Некоторое время они молчали. Но вот после долгой паузы профессор снова заговорил:
– Рассказав вам о моей семье, я нарушил правила конспирации. Но я сделал это намеренно. Сознание, что я здесь не один, что малейшая моя оплошность может привести к гибели самых близких мне людей, воодушевляет меня, если так можно сказать, на величайшую осмотрительность. – Профессор просительно улыбнулся. – И теперь я рассчитываю, что вы будете вести себя так же осторожно. Ведь, рассказав вам о своей семье, я как бы доверил вам ее судьбу.
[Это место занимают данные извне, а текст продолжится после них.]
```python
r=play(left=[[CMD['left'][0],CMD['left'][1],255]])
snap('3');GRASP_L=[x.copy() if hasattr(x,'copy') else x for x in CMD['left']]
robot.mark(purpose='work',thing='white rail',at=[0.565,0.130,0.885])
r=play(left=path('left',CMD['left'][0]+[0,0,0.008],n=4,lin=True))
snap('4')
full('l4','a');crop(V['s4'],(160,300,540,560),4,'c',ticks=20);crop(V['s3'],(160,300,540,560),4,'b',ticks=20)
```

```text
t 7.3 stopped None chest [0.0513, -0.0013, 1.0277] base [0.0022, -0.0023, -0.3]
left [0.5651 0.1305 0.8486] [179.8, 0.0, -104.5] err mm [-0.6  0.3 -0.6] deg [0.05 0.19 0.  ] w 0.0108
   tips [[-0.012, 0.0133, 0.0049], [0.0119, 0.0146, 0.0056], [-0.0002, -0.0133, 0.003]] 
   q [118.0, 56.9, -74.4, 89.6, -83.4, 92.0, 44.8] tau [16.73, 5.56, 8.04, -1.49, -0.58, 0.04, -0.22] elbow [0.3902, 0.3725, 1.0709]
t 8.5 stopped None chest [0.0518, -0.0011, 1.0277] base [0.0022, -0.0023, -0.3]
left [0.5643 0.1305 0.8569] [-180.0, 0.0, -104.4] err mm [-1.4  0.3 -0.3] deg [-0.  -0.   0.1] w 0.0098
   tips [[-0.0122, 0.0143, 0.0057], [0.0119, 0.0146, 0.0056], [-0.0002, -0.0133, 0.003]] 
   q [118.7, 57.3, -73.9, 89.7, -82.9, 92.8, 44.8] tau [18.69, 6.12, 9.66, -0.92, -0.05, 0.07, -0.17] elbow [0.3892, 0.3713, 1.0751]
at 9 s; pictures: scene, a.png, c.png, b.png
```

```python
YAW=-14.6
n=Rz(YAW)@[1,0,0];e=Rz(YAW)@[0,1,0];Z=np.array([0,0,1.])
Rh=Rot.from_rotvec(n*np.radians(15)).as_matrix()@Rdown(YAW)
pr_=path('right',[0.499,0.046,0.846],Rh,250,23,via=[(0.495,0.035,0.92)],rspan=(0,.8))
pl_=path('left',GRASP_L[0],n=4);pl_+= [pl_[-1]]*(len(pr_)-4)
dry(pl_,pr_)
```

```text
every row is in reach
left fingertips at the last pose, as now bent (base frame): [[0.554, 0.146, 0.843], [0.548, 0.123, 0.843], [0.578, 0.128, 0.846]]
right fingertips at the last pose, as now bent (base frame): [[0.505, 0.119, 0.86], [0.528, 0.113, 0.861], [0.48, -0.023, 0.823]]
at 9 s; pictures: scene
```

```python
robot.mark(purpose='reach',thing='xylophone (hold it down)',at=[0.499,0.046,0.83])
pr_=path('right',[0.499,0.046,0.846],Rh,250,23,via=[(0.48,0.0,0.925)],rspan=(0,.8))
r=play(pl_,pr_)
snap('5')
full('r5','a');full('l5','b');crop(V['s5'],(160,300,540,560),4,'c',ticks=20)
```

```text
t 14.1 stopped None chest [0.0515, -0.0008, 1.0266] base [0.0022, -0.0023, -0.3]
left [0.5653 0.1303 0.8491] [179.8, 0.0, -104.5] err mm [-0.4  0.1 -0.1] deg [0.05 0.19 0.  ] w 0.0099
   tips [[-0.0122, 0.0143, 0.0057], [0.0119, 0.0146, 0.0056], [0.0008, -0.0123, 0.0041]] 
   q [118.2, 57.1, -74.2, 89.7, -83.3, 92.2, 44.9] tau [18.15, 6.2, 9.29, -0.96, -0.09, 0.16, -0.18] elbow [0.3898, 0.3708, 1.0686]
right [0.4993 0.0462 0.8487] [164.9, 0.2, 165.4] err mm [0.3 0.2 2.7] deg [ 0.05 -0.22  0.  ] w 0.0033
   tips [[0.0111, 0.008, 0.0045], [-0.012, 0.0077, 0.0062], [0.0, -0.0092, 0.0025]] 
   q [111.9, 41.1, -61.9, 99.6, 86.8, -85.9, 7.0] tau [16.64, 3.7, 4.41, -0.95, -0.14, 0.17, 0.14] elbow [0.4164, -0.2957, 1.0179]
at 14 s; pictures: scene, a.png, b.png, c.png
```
Я знаю, что вы несколько излишне склонны к самостоятельным действиям, часто увлекаетесь, но верю: вы поняли, чем теперь я вас обязываю неуклонно продумывать каждый ваш шаг на пути к намеченной цели.
Самоотверженное решение старого чекиста потрясло Иоганна своим великодушием, проникновенной заботой и доверием – самым высоким, какое может оказать человек мужественный, сильный, безошибочно чувствующий эти же качества у своих друзей.
Гуго Лемберг снова пригласил к себе Вайса и снова принял его в кабинете отца. Иоганн заметил, что с книжных полок исчезли материалы и книги о Советском Союзе.
На этот раз Гуго был более откровенен. Он говорил о трагическом положении Германии. Сказал, что, по данным абвера, насыщенность советских войск боевой техникой в сравнении с осенью 1942 года возросла в пять-шесть раз, соответственно вырос и их боевой опыт, и что военными средствами Германия теперь войну выиграть не может.
– А какие же средства требуются, чтобы не проиграть войну? – спросил Вайс.
Гуго ответил уклончиво:
– В США существует сильная антирузвельтовская группировка, которая заинтересована в том, чтобы сохранить военный потенциал Германии как угрозу против России. Но эта группировка бессильна против ненависти американцев к Гитлеру.
– А в Англии?
Гуго усмехнулся.
– В тысяча девятьсот тридцать восьмом году Черчилль заявил, что мечтает видеть во главе Англии деятеля такой силы воли и духа, как Гитлер, и теперь он боится английского народа и вынужден обуздывать стремления лидера английских фашистов.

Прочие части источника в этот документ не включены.